Atelier Bow-Wow is a Tokyo-based architecture firm, founded in 1992 by Yoshiharu Tsukamoto and Momoyo Kajima. The firm is well known for its domestic and cultural architecture and its research exploring the urban conditions of micro, ad hoc architecture.

Yoshiharu Tsukamoto was born in Kanagawa Prefecture in 1965. He studied architecture at Tokyo Institute of Technology, graduating from his undergraduate degree in 1987. Tsukamoto travelled to Paris to be a guest student at L’Ecole d’Architecture de Belleville (UP 8) from 1987–88 and in 1994 he completed a Doctor of Engineering program at Tokyo Institute of Technology.

In 2000 Tsukamoto became an Associate Professor at the Tokyo Institute of Technology and in both 2003 and 2007 he was a Kenzo Tange Visiting Associate Professor in the Department of Architecture at Harvard GSD. Also in 2007 and again in 2008 he was a visiting Associate Professor at The University of California, Los Angeles (UCLA)

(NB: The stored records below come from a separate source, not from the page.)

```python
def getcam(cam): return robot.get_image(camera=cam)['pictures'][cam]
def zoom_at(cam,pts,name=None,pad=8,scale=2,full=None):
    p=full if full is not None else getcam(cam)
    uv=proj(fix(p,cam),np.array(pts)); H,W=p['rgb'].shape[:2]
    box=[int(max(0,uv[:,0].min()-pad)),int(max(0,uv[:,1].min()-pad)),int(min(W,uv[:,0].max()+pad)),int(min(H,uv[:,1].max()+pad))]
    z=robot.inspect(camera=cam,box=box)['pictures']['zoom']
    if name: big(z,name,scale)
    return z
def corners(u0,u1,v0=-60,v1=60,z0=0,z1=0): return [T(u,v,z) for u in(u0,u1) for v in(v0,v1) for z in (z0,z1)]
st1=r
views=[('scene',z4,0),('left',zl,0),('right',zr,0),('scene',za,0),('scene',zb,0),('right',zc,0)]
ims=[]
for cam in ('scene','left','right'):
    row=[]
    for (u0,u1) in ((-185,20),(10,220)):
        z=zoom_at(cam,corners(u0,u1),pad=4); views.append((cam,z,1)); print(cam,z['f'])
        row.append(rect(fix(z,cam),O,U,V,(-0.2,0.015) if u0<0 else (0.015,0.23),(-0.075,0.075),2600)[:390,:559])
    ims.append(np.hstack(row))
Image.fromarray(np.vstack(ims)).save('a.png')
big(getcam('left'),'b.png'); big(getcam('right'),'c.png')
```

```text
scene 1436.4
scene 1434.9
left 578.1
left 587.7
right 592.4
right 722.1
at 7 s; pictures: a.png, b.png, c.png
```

Momoyo Kaijima was born in Tokyo in 1969. She received her undergraduate degree from the Faculty of Domestic Science at Japan Women's University in 1991 and both her graduate (M.Eng.) and post-graduate degrees were from the Tokyo Institute of Technology in 1994 and 1999. She was also a guest student at Eidgenössische Technische Hochschule Zürich (ETH) from 1996-1997.

In 2000 Kaijima became an Assistant Professor, and in 2009 an Associate Professor, at the Art and Design School of the University of Tsukuba. Like Tsukamoto, in 2003 she was a visiting faculty (as a design critic) in the Department of Architecture at Harvard GSD and between 2005 and 2007 she was also a guest professor at ETH Zürich. In 2010 she was the Architect in Residence at the University of Auckland.

In the spring of 2014, Yoshiharu Tsukamoto signed on to be a member of the Guggenheim Helsinki Design Competition jury.

"Pet Architecture" is a term Atelier Bow-Wow uses for the buildings that have been squeezed into left over urban spaces. Buildings with curious shapes and inventive solutions for windows, drainage, and air-conditioning often arise in these urban situation. One example of this is the Coffee Saloon Kimoto in Tokyo, a triangular structure with a capacity of four customers.